- Waada_TV_Serial
- Genre: Romance, drama
- Starring: Shaista Lodhi; Faysal Qureshi; Saboor Ali;
- Theme music composer: Falak Shabir
- Country of origin: Pakistan
- Original language: Urdu
- No. of episodes: 23

Production
- Producers: Big Bang Entertainment, Fahad Mustafa, and Dr. Ali Kazmi.
- Production locations: Karachi Jeddah

Original release
- Network: ARY Digital
- Release: 8 November 2016 – 12 April 2017

= Waada (TV series) =

Pakistani television series

Waada is a Pakistani drama television series directed by Syed Atif Hussain, written by Samina Ejaz. It originally aired on ARY Digital in 2016.

==Cast==

- Shaista Lodhi as Sumaira
- Faisal Qureshi as Shahab
- Saboor Ali as Jaana
- Ismat Iqbal as Nuzhat
- Srha Asghar as Uzma
- Anum Tanveer as Lubna
- Fahad Sheikh
- Hassan Ahmed
- Ghazala Butt
- Amir Qureshi

==Plot==
Sumaira is a loving wife, mother, and daughter-in-law. She cares for everyone in the family and tries to do as much as she can for everyone at home. She makes an effort to fulfill her promise and excel in every relationship. Loyalty is all that she has to offer besides so much love.

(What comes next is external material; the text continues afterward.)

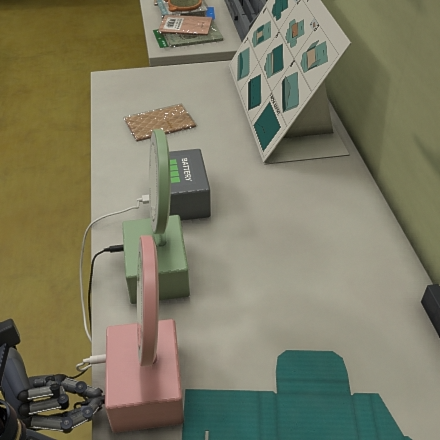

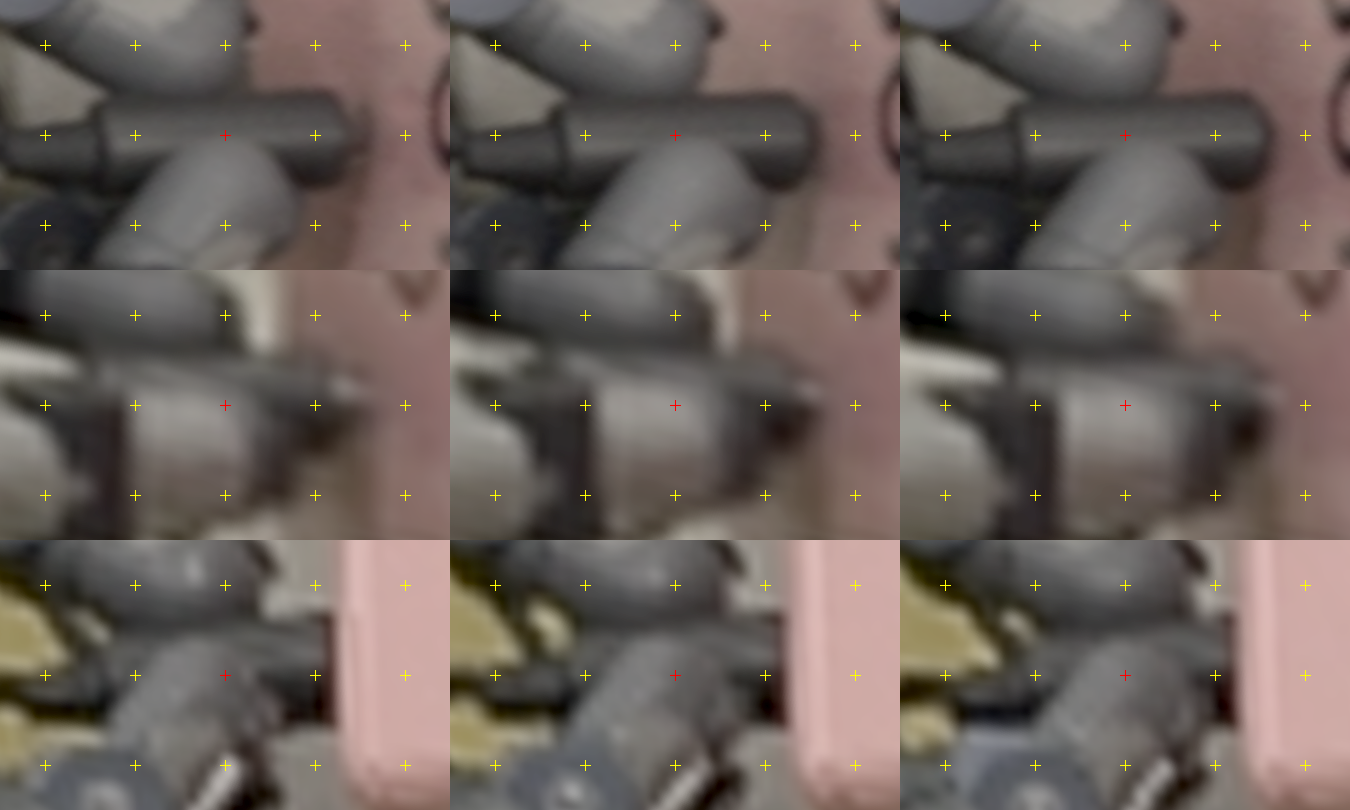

Shahab is financially very secure as he is a rich businessman, but along with that, he also cares for his entire family; basically, he's a good husband. He promises his wife that he will never leave her, no matter what, and stand by her side in all the ups and downs.

Jaana is the maid's daughter who was fired from her previous job due to falling for the owner's son, who hated her. Jaana hunts for her next victim, who turns out to be Shahab, and disrupts his life. She schemes against Sumaira till Shahab too falls for her and she ends up marrying him.